The downside is that you still have to deal with their behaviour. If Joe takes to staying out late, is alternately moody and elated, fails to do his coursework, runs up huge phone bills and loses weight, you may know that he is probably taking drugs. You may also know that he is vulnerable to such pressures because the “exuberance” (love that term) of his brain development makes him vulnerable to risks which carry lots of social affirmation. And that the exuberance might settle down, in five years.

Dealing with delinquent or disruptive or destructive behaviour is not the simple matter of “reinforcing boundaries” that Strauch, along with many other writers on adolescence, suggests. If you chuck Joe out or turn him in, will he become one of the rising number of young male suicides? You could threaten him with consequences, but teenagers are notoriously bad at foreseeing consequences. Poor impulse control may be brain-seated or groin-seated: either way, it doesn’t brook argument.

Strauch’s daughters seem paragons. The worst their mum owns up to is messy rooms, long phone calls, some missed homework and slammed doors. Oh, and a bit of shopping. She skates over more extreme signs of adolescent upheaval such as running away, substance abuse, self-mutilation, vandalism, crime, road accidents, risk-taking pranks, promiscuity and suicide attempts , while the shock felt by many parents - including myself - when the beloved looks you in the eye and tells you to screw yourself, is held up as the low point.

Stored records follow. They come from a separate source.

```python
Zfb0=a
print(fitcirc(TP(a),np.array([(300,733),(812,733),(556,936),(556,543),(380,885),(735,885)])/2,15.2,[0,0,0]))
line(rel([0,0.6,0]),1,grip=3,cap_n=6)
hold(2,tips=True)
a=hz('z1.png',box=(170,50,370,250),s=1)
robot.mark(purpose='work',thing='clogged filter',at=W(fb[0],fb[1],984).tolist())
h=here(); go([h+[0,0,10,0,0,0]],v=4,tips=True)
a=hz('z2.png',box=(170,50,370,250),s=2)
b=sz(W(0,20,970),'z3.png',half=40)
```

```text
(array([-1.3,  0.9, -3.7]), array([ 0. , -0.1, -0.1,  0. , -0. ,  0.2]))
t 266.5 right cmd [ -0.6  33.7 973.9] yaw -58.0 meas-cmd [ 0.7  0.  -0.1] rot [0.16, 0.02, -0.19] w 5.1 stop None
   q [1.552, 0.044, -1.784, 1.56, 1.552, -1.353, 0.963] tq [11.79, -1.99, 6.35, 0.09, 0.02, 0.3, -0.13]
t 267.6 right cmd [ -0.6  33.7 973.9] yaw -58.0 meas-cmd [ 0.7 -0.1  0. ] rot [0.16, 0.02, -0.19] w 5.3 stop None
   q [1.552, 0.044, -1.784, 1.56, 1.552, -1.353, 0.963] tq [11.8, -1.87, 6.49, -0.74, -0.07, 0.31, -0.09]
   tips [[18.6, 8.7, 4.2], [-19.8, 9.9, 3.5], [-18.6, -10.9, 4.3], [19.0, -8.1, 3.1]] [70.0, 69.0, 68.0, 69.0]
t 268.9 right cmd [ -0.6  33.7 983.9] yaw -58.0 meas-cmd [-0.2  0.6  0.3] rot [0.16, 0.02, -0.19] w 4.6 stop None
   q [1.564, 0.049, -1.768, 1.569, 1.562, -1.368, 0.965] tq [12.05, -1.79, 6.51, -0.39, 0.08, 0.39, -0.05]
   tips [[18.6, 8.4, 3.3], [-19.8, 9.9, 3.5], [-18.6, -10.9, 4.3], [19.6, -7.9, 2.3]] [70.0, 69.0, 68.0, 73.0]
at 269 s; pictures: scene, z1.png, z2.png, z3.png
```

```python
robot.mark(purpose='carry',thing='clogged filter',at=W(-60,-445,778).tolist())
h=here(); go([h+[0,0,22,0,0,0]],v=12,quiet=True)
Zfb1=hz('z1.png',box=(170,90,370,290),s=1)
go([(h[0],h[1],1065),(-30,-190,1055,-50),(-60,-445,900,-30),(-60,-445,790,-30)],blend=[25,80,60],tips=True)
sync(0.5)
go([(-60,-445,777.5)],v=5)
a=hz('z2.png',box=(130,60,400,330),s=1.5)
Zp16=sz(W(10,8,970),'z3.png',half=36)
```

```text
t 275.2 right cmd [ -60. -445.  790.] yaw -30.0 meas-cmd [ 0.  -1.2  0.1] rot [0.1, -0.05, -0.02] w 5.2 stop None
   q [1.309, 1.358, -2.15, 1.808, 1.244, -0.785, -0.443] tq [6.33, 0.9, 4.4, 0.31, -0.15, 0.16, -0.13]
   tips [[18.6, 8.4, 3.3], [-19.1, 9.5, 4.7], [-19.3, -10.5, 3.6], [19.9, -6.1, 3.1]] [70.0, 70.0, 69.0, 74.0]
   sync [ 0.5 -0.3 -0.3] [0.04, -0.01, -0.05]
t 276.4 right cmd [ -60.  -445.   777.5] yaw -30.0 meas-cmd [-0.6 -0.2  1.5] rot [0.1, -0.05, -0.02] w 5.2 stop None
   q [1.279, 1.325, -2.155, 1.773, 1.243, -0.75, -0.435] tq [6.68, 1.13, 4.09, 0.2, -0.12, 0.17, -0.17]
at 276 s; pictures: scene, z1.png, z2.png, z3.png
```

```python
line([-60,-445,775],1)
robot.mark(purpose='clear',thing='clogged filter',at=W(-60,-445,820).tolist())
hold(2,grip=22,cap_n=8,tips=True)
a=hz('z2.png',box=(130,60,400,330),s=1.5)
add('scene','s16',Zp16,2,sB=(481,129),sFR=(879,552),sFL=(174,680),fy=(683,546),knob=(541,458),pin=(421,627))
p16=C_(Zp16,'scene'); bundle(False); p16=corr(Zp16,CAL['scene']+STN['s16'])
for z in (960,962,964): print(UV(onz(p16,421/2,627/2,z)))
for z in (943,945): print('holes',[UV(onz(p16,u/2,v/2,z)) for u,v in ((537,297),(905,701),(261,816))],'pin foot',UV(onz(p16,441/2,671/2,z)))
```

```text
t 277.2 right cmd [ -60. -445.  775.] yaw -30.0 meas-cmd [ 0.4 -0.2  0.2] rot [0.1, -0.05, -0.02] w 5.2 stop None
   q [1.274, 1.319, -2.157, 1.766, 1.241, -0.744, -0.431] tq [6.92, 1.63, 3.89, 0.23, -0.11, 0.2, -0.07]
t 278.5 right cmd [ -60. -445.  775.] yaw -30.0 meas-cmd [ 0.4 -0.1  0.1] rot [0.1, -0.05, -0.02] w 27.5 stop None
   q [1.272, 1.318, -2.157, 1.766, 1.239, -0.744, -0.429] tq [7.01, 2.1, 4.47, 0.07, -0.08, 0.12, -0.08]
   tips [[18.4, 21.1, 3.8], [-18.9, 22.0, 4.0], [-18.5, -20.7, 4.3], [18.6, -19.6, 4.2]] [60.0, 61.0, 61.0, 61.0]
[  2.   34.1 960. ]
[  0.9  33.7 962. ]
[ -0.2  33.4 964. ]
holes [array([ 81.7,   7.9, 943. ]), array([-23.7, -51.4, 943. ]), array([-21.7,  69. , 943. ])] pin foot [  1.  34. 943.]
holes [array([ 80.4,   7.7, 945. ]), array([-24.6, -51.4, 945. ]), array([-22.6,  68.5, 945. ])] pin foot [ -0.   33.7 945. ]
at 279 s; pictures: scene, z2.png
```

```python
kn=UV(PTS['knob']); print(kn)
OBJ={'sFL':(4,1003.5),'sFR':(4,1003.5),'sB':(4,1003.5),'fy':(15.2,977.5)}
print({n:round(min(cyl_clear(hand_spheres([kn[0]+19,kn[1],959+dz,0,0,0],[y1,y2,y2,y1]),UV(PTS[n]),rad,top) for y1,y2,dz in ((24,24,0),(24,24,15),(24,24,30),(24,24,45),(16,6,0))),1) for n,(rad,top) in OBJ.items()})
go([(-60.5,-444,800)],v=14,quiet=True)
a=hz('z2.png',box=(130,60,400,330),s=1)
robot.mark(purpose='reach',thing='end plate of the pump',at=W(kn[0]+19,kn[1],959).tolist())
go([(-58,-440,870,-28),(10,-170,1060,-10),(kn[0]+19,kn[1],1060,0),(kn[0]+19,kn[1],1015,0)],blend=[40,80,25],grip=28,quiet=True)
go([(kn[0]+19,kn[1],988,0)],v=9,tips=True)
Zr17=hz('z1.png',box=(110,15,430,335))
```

Adolescence, it is clear, is a real set of physical events, some located in the brain, which are enacted in social contexts. It’s the contexts which create the problems. For those whose social contexts are far from upscale New York suburbs, Strauch’s book has limited reassurance value. Even within that cosy nexus, the news that Junior has wrapped Dad’s car round a tree is not likely to be less painful because the parents know that his pre-frontal cortex is not developed, his amygdala responds erratically and his hormones are surging unpredictably. Dad’s first thoughts are more likely to be: thank God he’s alive, and what’s going to happen to the insurance premiums? Youth is a disease from which we all recover, as the saying goes (attributed to early TV hostess Dorothy Fuldheim). Conversely, as Tom Stoppard quipped: “Age is a very high price to pay for maturity.”

The only way to approach these painful transitions of life is to make the best of them. If knowing more about the brain of your teen charges rings your bell, then go for Barbara Strauch’s book. It’s a lot better than asking yourself where you went wrong. And hold on to your hat, it’s a rocky ride.